Quando deixei minha cidade pra estudar na capital, o cinema já estava fechando as portas, a construção histórica apresentava os sinais da idade, e as más políticas em todas as esferas de poder jamais se dignaram cuidados e interesses patrimoniais nessa questão, como ocorre reiterada e imensamente neste solo brasilis por toda parte, e a coisa toda veio abaixo recentemente, para tristeza de todos que passavam pelo local e viam, não mais o cinema em funcionamento, mas ao menos a fachada histórica que já era um dos retratos mais característicos da pequena e saudosa cidade "do Alegre", minha querida terra natal. Quem sabe o que virá no lugar, daqui a uns tempos? Segundo me informam os amigos de lá, hoje é apenas mais um lote abrigando ratos e mato próximo às margens do rio que corta ao meio a cidade. Algum Eike Batista da vida certamente surgirá daí a uns tempos pra reivindicar de alguma maneira  sua posse, seja comprando barato o que não tem preço, seja propondo mais um "milagre" de urbanismo para nossas tristes misérias urbanas, enfim, o espaço imaginário, espiritual, artístico, humano que aquele cinema ocupou, pelo visto jamais poderá ser ocupado por qualquer outra coisa nos nossos tristes dias contemporâneos.

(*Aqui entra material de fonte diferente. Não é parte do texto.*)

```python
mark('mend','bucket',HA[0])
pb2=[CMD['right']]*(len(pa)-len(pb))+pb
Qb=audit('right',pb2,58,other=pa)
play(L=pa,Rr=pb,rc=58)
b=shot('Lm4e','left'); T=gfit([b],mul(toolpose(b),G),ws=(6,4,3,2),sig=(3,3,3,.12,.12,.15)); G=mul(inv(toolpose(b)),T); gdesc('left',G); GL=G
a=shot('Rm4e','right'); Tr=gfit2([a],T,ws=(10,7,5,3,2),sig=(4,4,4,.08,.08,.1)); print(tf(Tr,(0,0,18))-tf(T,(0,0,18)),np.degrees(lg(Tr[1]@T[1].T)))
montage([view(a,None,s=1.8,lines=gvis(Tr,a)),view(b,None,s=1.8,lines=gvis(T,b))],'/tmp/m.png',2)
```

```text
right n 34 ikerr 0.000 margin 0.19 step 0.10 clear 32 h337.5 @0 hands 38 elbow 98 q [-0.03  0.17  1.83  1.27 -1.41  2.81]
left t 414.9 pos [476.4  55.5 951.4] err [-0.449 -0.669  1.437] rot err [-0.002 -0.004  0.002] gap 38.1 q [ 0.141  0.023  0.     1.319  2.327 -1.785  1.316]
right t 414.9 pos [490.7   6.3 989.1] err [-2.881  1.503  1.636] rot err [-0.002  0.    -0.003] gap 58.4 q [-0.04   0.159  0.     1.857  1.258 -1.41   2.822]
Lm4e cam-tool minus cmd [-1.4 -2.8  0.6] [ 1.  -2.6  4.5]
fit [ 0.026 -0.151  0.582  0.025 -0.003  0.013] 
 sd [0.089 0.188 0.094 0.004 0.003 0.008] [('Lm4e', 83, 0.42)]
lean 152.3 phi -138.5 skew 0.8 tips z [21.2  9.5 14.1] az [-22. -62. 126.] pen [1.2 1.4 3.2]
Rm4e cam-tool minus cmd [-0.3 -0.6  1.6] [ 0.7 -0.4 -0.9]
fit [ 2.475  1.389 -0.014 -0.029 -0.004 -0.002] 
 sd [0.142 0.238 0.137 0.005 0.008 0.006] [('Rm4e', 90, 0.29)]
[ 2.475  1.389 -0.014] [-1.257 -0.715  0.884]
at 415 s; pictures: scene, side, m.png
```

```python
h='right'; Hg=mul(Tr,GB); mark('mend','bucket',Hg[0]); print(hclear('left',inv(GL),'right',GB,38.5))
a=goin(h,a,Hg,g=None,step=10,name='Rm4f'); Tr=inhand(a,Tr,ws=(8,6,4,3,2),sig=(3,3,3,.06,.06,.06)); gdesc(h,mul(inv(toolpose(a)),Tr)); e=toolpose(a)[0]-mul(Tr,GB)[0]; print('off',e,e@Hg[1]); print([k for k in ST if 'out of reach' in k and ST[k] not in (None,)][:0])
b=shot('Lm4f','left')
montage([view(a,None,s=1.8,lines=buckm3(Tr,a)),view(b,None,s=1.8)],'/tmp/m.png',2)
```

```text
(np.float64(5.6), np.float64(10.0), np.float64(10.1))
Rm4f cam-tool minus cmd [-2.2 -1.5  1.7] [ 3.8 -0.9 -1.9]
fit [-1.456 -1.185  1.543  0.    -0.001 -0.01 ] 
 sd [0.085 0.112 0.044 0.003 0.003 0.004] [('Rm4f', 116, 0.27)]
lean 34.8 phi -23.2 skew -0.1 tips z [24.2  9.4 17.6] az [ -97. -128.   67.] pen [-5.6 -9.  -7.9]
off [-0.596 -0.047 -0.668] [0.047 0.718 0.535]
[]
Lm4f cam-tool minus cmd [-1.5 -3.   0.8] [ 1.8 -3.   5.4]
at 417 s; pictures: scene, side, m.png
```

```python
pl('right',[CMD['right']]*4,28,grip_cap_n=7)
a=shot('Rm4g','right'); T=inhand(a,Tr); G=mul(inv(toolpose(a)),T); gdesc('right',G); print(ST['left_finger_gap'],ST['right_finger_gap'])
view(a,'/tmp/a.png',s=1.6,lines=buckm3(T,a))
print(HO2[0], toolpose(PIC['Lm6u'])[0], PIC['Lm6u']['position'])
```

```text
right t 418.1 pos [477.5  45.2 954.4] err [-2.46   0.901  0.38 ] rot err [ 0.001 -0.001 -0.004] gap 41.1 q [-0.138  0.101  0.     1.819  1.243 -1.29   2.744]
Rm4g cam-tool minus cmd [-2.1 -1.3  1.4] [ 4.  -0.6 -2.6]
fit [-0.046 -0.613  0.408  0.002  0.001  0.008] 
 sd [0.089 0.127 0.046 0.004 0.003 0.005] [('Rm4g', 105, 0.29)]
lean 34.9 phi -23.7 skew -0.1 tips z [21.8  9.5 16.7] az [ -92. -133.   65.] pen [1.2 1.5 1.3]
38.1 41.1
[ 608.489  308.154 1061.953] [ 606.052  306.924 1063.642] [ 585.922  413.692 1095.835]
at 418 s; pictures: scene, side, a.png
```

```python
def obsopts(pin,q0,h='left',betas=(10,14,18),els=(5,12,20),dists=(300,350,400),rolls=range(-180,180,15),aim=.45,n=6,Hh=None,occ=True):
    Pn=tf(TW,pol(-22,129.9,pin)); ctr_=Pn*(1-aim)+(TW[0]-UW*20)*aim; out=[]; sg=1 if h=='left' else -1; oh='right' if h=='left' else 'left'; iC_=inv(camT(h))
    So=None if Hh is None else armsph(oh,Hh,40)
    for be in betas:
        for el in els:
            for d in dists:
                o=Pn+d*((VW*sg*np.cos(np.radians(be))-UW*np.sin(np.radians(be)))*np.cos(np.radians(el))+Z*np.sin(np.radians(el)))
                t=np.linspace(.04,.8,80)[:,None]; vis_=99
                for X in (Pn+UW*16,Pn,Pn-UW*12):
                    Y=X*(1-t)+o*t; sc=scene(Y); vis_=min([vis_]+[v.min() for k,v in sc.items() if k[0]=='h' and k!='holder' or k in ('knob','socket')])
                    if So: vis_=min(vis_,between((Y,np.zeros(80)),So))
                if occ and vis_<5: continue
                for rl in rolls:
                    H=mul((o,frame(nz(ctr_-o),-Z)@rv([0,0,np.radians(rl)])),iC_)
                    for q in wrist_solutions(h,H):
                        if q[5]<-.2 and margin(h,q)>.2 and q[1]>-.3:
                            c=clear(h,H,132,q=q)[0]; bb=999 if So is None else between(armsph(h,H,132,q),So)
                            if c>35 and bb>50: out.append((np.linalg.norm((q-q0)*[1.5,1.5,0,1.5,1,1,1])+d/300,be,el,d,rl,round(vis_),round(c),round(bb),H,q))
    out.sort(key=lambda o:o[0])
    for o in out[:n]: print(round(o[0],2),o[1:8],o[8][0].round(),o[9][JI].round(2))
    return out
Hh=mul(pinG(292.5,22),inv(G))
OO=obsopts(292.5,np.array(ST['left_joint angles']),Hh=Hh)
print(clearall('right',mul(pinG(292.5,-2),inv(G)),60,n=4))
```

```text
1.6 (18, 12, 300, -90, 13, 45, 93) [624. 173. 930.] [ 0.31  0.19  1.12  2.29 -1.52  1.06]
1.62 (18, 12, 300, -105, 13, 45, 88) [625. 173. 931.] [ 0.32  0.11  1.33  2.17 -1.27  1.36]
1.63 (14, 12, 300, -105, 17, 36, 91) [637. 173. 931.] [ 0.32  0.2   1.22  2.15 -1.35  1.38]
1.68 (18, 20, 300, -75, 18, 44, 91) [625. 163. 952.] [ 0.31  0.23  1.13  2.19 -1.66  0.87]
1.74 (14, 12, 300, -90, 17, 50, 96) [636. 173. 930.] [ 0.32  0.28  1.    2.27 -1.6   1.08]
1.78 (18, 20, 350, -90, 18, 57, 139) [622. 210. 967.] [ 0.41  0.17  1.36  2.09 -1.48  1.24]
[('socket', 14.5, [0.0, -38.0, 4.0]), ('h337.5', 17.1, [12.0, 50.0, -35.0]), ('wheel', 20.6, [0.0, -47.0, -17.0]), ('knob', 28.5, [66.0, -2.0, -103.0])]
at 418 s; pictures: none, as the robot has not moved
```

No filme famoso do "Cinema Paradiso", mesmo depois de um trágico incêndio que põe tudo abaixo, surge um herói benfeitor que por sua conta e risco resolve retornar a arte ao que era antes, dando novamente uma chance à felicidade. Gostaria de acreditar nisso, mas algo me diz que vivemos por aqui uma vida sem heróis...

De meu lado, só tenho a agradecer : Obrigado por tudo, meu querido "Cine Paradiso do Alegre".